Complexes were prepared by mixing the HA with saturating amounts of H3v-47 Fab and FI6v Fab at room temperature for 2 h. The complex was purified by size exclusion chromatography using a Superdex 200 10/300 GL column (GE Healthcare) to remove excess Fab. The complex was diluted to 2 ug/ml, applied to freshly glow discharged 400 mesh carbon coated copper grids, and negatively stained with 2% uranyl formate. The complexes were imaged at 52K times magnification on an FEI T12 at 120 kV TEM resulting in a pixel size of 2.05 A/pixel (calibrated using catalase crystal diffraction) with a dose of 24.7 e/Å2. All data were collected using Leginon Multi-Scale Imaging (MSI-raster 3.1) software66. The T12 TEM was equipped with a Teitz F416 4k × 4k CMOS. Images were collected while tilting the stage from 0 to 50 degrees in 5-degree increments to increase sampling of different angular orientations of the particles. DoGpicker67 was used to automatically select particles from 599 raw micrographs that were then binned by two resulting in 4.10 Å /pixel size and placed into 80 × 80 pixel boxes. Particles were aligned with Iterative MRA-MSA and ISAC1 resulting in a final stack of 23,175 raw particles. Class averages from ISAC were used to create a common lines initial model in EMAN268. Model refinement was conducted in EMAN169 resulting in a 25.8 Å resolution reconstruction based on a 0.5 FSC cutoff value.

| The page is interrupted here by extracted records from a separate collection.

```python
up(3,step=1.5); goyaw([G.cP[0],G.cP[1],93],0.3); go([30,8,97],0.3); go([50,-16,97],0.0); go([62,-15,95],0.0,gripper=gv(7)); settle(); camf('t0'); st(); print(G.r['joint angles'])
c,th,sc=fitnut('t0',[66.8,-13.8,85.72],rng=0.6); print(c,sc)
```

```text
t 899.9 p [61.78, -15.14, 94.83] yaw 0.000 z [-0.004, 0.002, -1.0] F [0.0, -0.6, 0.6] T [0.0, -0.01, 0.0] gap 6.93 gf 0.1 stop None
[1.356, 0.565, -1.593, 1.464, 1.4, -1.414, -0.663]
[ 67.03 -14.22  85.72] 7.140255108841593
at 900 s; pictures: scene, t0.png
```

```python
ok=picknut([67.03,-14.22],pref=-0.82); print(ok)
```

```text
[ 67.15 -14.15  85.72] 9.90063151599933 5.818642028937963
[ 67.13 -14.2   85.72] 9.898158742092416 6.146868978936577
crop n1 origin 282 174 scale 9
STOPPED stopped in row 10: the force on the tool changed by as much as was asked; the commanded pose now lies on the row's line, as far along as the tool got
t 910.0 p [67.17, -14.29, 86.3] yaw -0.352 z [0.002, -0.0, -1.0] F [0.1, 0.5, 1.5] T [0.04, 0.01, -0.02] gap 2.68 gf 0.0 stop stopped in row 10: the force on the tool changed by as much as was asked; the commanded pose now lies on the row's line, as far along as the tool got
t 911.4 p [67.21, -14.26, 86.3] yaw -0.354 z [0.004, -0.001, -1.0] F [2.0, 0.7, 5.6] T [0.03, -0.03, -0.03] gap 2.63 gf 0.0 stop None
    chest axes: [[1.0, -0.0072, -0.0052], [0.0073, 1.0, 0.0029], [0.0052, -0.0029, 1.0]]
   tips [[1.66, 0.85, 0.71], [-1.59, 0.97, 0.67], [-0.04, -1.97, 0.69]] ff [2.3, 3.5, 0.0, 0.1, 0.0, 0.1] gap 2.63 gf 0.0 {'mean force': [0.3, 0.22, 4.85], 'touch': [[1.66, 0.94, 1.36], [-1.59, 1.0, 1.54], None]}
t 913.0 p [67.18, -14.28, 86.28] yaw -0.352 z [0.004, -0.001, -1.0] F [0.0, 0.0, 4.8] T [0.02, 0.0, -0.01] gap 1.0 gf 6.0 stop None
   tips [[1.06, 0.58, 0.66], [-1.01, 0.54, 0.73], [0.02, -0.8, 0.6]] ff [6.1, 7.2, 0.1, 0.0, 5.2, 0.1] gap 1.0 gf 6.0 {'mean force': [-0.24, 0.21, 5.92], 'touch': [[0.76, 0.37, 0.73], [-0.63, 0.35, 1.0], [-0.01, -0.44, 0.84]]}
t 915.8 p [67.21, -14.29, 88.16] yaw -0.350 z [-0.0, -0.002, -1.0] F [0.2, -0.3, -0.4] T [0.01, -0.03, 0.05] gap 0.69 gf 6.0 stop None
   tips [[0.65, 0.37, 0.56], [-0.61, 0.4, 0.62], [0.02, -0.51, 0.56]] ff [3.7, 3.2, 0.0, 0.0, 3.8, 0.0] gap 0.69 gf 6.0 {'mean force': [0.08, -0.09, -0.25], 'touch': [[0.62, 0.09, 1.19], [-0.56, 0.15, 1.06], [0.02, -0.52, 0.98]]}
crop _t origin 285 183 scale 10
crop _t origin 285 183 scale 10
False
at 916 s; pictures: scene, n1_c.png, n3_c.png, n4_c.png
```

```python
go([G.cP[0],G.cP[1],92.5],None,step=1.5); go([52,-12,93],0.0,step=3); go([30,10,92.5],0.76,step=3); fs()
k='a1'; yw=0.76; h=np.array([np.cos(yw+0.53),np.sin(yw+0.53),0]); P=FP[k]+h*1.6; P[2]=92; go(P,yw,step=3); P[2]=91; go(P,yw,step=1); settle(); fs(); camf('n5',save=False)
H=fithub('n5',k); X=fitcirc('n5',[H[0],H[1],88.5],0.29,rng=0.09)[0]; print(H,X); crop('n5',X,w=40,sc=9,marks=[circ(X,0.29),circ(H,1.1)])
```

Sequence analysis of the antibody epitopes

The full-length and non-redundant influenza A HA sequences were downloaded from the Influenza Virus Resource at the National Center for Biotechnology Information (NCBI) database70. At the time of download (December 31, 2015), the dataset includes 4859 human H3 HA sequences. The sequences were aligned using MUSCLE71 with default parameters.

Data availability

Atomic coordinates and structure factors for the crystal structures of H3v-47 Fab, A/Minnesota/11/2010 (H3N2) HA in apo form, the HA in complex with LSTc, and the HA in complex with H3v-47 Fab have been deposited in the Protein Data Bank with the accession codes 5XRQ, 5XRT, 5XRS, and 5W42, respectively. The authors declare that all other data supporting the findings of this study are available within the article and its Supplementary Information files, or are available from the authors upon request.